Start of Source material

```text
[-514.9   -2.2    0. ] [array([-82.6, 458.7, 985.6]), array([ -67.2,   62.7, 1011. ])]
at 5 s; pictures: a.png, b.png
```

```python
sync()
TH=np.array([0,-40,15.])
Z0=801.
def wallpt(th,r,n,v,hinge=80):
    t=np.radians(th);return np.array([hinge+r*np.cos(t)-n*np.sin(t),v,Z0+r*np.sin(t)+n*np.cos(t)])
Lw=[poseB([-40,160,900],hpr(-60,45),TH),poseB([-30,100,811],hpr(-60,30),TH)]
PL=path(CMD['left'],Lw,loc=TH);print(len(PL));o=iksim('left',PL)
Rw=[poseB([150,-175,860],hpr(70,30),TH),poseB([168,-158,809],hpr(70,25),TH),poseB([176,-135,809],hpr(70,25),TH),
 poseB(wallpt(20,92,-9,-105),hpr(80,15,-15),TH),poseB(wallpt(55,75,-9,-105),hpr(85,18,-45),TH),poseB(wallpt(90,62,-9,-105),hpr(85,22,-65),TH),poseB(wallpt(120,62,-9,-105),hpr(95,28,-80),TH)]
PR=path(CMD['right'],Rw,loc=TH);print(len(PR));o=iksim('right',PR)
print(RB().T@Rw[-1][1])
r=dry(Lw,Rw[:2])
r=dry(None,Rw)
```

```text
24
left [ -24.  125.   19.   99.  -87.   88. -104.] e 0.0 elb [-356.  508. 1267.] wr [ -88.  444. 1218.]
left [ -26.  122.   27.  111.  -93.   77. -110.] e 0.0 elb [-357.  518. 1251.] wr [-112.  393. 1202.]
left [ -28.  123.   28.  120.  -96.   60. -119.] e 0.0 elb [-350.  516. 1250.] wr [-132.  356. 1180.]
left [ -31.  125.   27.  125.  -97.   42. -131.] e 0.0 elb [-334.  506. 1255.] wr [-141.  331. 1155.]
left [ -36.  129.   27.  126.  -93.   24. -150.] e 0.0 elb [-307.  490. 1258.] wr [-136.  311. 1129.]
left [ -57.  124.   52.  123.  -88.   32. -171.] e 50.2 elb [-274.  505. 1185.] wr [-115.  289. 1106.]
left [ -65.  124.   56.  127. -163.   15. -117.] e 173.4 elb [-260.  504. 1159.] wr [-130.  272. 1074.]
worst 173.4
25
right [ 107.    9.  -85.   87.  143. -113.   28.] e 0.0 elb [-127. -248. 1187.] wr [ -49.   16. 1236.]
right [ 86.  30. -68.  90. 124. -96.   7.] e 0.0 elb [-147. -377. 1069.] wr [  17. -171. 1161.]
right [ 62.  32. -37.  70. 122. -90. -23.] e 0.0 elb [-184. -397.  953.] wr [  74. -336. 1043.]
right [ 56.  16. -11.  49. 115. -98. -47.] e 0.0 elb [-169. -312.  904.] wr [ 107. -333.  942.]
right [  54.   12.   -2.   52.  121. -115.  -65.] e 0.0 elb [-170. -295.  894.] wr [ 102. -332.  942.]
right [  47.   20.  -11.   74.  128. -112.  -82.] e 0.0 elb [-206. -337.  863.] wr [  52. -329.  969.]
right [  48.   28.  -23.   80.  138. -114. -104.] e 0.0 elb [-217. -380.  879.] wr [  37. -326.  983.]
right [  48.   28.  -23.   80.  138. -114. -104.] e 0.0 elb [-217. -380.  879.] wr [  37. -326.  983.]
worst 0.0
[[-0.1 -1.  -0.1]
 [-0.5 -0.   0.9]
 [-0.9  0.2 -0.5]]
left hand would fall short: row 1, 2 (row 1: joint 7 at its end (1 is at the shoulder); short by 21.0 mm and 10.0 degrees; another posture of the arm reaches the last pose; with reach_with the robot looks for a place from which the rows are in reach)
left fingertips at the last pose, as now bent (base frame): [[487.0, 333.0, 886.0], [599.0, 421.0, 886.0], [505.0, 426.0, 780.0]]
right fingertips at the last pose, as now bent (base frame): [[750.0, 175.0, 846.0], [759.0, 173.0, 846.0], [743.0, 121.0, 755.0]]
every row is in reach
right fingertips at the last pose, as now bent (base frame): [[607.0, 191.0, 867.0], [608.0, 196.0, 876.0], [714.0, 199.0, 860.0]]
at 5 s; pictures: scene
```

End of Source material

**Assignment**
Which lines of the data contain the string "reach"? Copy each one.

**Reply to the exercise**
left hand would fall short: row 1, 2 (row 1: joint 7 at its end (1 is at the shoulder); short by 21.0 mm and 10.0 degrees; another posture of the arm reaches the last pose; with reach_with the robot looks for a place from which the rows are in reach)
every row is in reach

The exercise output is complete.